Abstract

For decades, the National Collegiate Athletic Association’s (“NCAA”) amateurism rules have largely prevented NCAA athletes from commercializing their names, images, and likenesses (“NIL”). The right to license and profit from one’s own image, often referred to as the “Right of Publicity,” is explicitly recognized by statute or common law in 35 states. No federal Right of Publicity statute exists, but in 1977, the United States Supreme Court recognized the right. However, until 2021, NCAA athletes were precluded from benefiting from this right, as under the NCAA’s amateurism principle, “An individual loses amateur status and thus shall not be eligible for intercollegiate competition in a particular sport ...” if he “[u]ses athletics skill (directly or indirectly) for pay in any form in that sport.” Until July 1, 2021, by becoming an NCAA athlete and complying with the NCAA’s Bylaws to maintain eligibility, NCAA athletes gave up their right to benefit from their NIL while competing in NCAA athletics.

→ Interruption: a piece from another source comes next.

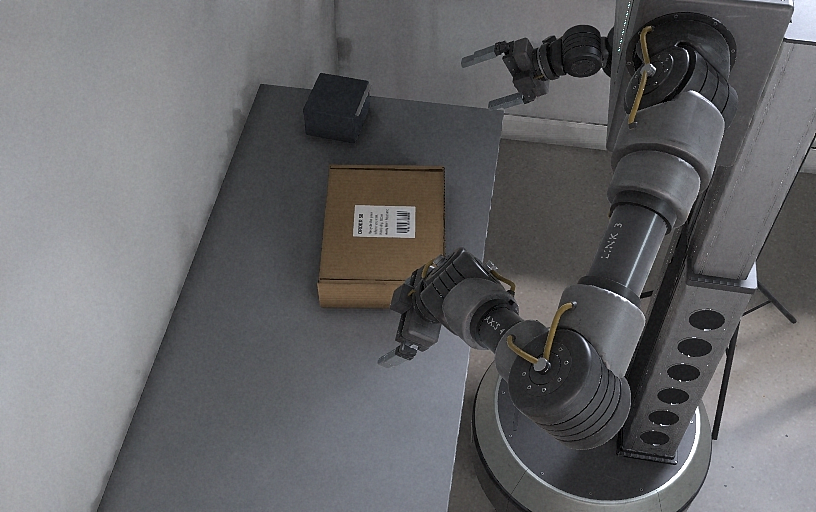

This relinquishment put full commercial marketing control of the athlete, their team, and the college sport in the NCAA’s hands. Research shows that despite the application of Title IX to sport in 1975, NCAA women’s sports have not been commercially marketed in parity with NCAA men’s sports, with NCAA men’s sports experiencing significant publicity and sponsorship windfalls. This article examines the recent decision by the NCAA to allow NCAA athletes to benefit from their NIL, the potential Title IX implications of the decision, and how the decision could narrow the publicity gap between NCAA men’s and women’s sport athletes in furtherance of the plain language and intent of Title IX.